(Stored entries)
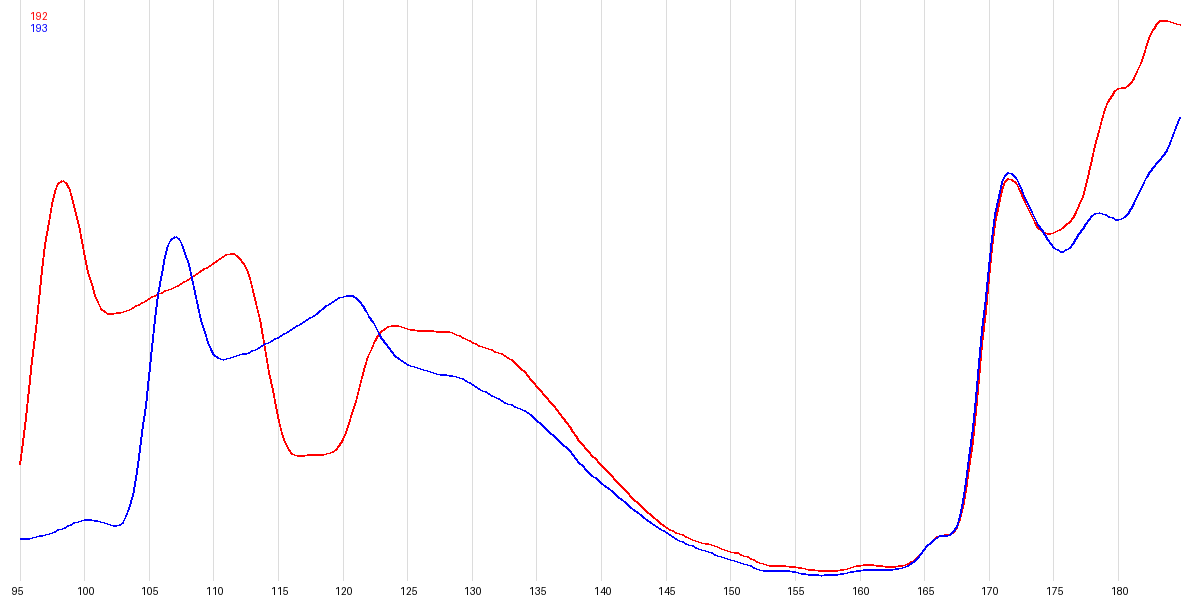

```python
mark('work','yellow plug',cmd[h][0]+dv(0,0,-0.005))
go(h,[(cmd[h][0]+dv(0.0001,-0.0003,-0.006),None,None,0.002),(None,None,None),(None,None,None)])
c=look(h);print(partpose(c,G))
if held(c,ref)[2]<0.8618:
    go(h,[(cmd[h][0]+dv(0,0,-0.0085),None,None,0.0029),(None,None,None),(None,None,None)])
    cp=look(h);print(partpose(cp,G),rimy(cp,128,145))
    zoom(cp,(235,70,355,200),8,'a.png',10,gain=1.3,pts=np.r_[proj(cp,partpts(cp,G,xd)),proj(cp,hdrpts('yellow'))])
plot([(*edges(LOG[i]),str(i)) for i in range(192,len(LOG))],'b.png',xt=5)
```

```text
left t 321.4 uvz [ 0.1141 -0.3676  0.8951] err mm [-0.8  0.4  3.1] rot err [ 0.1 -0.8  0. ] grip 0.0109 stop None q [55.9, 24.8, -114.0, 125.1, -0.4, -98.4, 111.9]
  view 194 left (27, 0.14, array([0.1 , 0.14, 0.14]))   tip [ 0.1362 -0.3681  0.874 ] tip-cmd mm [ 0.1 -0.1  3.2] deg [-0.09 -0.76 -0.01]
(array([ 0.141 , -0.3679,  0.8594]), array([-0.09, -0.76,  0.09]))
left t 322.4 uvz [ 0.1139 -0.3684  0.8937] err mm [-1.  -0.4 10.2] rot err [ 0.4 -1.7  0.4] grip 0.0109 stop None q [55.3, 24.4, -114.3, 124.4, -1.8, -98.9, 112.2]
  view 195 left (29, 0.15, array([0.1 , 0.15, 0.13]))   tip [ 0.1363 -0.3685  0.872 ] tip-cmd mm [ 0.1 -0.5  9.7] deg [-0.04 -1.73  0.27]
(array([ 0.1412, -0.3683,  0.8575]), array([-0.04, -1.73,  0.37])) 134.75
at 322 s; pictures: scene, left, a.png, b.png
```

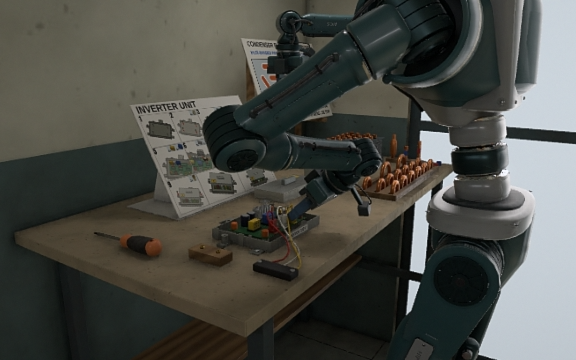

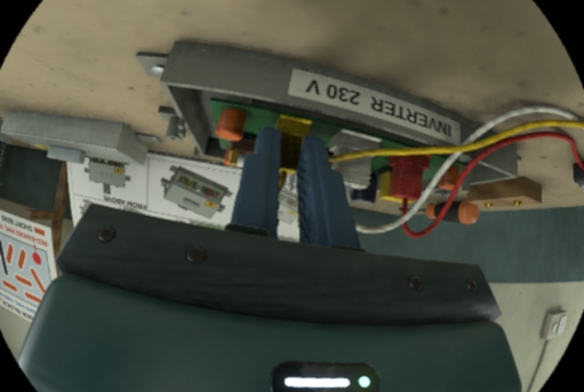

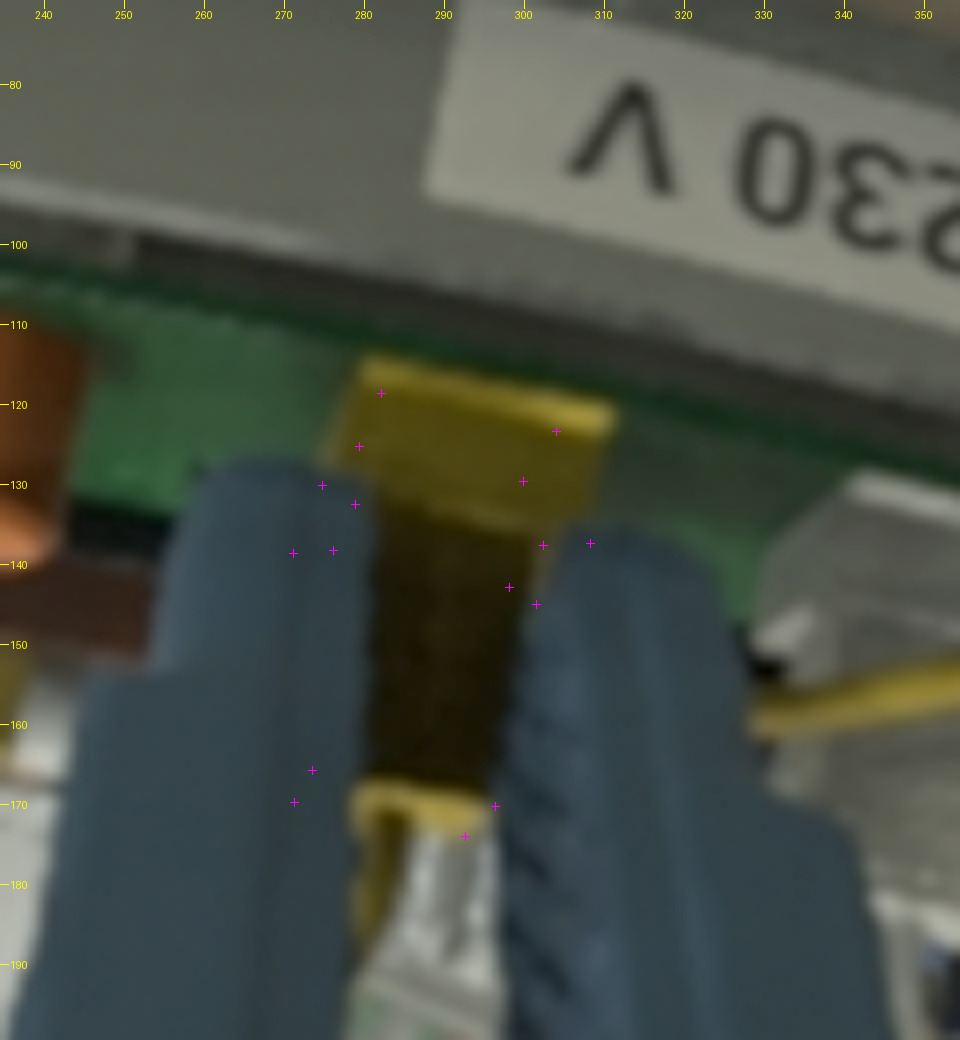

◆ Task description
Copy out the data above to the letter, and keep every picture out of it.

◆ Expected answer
```python
mark('work','yellow plug',cmd[h][0]+dv(0,0,-0.005))
go(h,[(cmd[h][0]+dv(0.0001,-0.0003,-0.006),None,None,0.002),(None,None,None),(None,None,None)])
c=look(h);print(partpose(c,G))
if held(c,ref)[2]<0.8618:
    go(h,[(cmd[h][0]+dv(0,0,-0.0085),None,None,0.0029),(None,None,None),(None,None,None)])
    cp=look(h);print(partpose(cp,G),rimy(cp,128,145))
    zoom(cp,(235,70,355,200),8,'a.png',10,gain=1.3,pts=np.r_[proj(cp,partpts(cp,G,xd)),proj(cp,hdrpts('yellow'))])
plot([(*edges(LOG[i]),str(i)) for i in range(192,len(LOG))],'b.png',xt=5)
```

```text
left t 321.4 uvz [ 0.1141 -0.3676  0.8951] err mm [-0.8  0.4  3.1] rot err [ 0.1 -0.8  0. ] grip 0.0109 stop None q [55.9, 24.8, -114.0, 125.1, -0.4, -98.4, 111.9]
  view 194 left (27, 0.14, array([0.1 , 0.14, 0.14]))   tip [ 0.1362 -0.3681  0.874 ] tip-cmd mm [ 0.1 -0.1  3.2] deg [-0.09 -0.76 -0.01]
(array([ 0.141 , -0.3679,  0.8594]), array([-0.09, -0.76,  0.09]))
left t 322.4 uvz [ 0.1139 -0.3684  0.8937] err mm [-1.  -0.4 10.2] rot err [ 0.4 -1.7  0.4] grip 0.0109 stop None q [55.3, 24.4, -114.3, 124.4, -1.8, -98.9, 112.2]
  view 195 left (29, 0.15, array([0.1 , 0.15, 0.13]))   tip [ 0.1363 -0.3685  0.872 ] tip-cmd mm [ 0.1 -0.5  9.7] deg [-0.04 -1.73  0.27]
(array([ 0.1412, -0.3683,  0.8575]), array([-0.04, -1.73,  0.37])) 134.75
at 322 s; pictures: scene, left, a.png, b.png
```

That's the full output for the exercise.